But Vector’s director of operations Dustin Davinia points across the street from the headquarters to an open field and tells me that’s where the company is eventually headed with its expansion plans.

It may be needed soon. Davinia and other executives interviewed for the story have their own process control plan for their process control systems company: convince other industries besides those currently being served by Vector that the company can also make solutions for their needs as well. Davinia was a great tour guide for the spark360 crew, so our thanks to him and his employees for allowing us to disrupt their workday by sticking cameras and microphones close to all that welding and hammering.

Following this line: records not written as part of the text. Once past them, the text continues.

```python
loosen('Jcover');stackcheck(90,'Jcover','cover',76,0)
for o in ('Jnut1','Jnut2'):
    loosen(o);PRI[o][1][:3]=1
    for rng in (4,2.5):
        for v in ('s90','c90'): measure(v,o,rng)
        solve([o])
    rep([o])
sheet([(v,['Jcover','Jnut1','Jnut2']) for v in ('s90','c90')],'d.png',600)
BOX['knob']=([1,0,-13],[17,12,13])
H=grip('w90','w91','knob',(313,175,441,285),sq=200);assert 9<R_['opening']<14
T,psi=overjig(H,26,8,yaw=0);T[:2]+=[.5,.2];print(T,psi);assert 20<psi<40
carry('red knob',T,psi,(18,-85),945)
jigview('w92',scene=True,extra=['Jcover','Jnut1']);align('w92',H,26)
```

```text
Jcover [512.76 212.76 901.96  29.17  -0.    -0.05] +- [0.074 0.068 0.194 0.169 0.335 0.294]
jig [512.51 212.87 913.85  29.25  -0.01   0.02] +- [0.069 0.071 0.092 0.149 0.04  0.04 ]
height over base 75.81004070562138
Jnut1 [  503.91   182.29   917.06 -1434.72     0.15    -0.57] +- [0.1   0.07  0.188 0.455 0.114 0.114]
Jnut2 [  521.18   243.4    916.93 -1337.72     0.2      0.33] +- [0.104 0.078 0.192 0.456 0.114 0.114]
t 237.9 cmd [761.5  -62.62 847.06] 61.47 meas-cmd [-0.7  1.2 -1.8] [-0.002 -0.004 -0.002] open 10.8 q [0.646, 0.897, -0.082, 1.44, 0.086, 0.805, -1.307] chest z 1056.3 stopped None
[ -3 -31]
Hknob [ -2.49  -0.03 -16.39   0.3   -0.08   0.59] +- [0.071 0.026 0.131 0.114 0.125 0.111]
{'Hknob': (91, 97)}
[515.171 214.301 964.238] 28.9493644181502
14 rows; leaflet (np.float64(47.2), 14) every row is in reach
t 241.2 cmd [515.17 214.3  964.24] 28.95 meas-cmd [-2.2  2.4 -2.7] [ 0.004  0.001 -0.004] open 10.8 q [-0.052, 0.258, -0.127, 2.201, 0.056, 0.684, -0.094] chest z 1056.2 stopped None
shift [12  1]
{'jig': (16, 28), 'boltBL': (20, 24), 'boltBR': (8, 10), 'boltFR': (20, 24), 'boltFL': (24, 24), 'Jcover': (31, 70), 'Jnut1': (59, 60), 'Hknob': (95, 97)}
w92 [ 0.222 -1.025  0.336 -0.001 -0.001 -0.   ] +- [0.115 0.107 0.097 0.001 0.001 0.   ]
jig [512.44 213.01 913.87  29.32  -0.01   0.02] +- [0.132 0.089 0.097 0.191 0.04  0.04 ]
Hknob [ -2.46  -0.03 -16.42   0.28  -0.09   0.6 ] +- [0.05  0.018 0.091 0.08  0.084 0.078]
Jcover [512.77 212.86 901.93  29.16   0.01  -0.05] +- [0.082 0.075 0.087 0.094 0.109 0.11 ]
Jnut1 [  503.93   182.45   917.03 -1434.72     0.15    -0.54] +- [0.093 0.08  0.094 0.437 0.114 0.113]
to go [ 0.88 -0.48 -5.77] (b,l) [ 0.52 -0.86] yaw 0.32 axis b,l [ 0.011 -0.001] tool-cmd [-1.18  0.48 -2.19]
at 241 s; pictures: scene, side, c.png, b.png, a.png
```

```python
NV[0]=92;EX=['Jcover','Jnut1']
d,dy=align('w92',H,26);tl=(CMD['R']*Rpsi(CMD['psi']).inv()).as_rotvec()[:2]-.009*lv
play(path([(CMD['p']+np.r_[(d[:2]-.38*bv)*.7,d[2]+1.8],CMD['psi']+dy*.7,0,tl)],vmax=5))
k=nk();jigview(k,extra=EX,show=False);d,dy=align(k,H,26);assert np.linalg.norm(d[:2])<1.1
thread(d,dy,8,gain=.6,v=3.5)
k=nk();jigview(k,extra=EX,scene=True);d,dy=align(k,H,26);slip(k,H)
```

I didn’t know a lot about process control before doing my homework on Vector Systems. But even if I hadn’t read up on the industry segment, Davinia, vice president Ken Smith and president/founder Brian Ovens were very good teachers. They described the various functions for their skidded assemblies – stainless steel modules that can be “skidded” easily into place inside a facility and hooked up to the existing pipes and infrastructure so it can monitor, measure and meter whatever fluid or gas is being handled.

Davinia also took us inside the area where programmable logic controls, electrical control panels and other industrial control equipment are put together. I was struck by the mix of heavy-metal manufacturing – the traditional picture of flying sparks, workers in hardhats and goggles handling steel and iron – and state-of-the-art motherboard and circuitry associated with computers.

It was like looking at the past, present and future of manufacturing – all at once.